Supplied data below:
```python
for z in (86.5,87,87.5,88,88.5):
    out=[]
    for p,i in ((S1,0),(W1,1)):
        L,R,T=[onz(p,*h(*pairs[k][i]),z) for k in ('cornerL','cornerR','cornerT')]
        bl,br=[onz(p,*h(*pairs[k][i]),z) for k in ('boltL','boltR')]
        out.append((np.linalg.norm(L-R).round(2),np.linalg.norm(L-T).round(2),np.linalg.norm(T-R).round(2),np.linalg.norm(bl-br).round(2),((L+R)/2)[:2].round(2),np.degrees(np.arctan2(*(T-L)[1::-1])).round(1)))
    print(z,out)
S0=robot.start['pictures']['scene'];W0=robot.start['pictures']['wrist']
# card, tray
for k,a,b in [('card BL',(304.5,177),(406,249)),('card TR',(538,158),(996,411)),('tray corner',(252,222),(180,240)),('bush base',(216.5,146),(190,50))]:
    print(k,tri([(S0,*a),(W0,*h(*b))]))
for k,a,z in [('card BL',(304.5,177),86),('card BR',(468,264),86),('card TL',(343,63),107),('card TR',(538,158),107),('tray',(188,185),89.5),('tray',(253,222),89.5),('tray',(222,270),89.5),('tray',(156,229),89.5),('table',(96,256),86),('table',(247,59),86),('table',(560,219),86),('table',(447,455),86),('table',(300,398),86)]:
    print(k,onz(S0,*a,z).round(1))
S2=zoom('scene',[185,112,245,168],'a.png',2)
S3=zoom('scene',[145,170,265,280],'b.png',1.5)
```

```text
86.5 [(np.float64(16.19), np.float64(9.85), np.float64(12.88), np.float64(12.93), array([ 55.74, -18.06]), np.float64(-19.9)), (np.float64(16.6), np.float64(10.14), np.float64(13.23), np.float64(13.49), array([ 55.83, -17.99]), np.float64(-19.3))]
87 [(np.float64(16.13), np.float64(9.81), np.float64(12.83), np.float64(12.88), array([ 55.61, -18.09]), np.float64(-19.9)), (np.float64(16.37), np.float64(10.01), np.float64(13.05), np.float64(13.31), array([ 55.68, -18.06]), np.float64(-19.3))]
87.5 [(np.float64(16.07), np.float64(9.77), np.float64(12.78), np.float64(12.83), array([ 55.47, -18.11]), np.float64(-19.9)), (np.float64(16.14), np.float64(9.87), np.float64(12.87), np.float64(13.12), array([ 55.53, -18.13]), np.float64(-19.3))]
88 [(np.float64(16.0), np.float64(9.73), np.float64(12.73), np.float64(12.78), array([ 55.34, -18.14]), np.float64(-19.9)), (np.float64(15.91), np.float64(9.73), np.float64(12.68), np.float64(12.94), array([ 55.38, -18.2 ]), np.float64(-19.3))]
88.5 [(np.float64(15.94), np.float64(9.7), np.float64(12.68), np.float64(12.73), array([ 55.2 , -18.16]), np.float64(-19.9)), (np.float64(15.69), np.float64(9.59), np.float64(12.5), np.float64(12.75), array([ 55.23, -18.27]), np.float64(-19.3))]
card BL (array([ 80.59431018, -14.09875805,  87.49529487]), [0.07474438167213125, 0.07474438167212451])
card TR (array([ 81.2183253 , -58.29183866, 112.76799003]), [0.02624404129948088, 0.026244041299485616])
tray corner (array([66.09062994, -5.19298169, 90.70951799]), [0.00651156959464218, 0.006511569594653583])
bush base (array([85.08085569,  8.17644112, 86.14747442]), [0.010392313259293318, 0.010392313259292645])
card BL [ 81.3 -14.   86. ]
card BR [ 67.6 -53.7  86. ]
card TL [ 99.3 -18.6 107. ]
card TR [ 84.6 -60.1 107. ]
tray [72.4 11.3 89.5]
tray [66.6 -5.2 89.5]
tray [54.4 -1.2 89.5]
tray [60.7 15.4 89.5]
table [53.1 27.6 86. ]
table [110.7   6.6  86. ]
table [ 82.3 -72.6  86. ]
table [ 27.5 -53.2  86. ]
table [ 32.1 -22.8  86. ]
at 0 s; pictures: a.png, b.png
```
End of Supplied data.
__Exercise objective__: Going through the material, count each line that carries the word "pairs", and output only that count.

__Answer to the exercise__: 2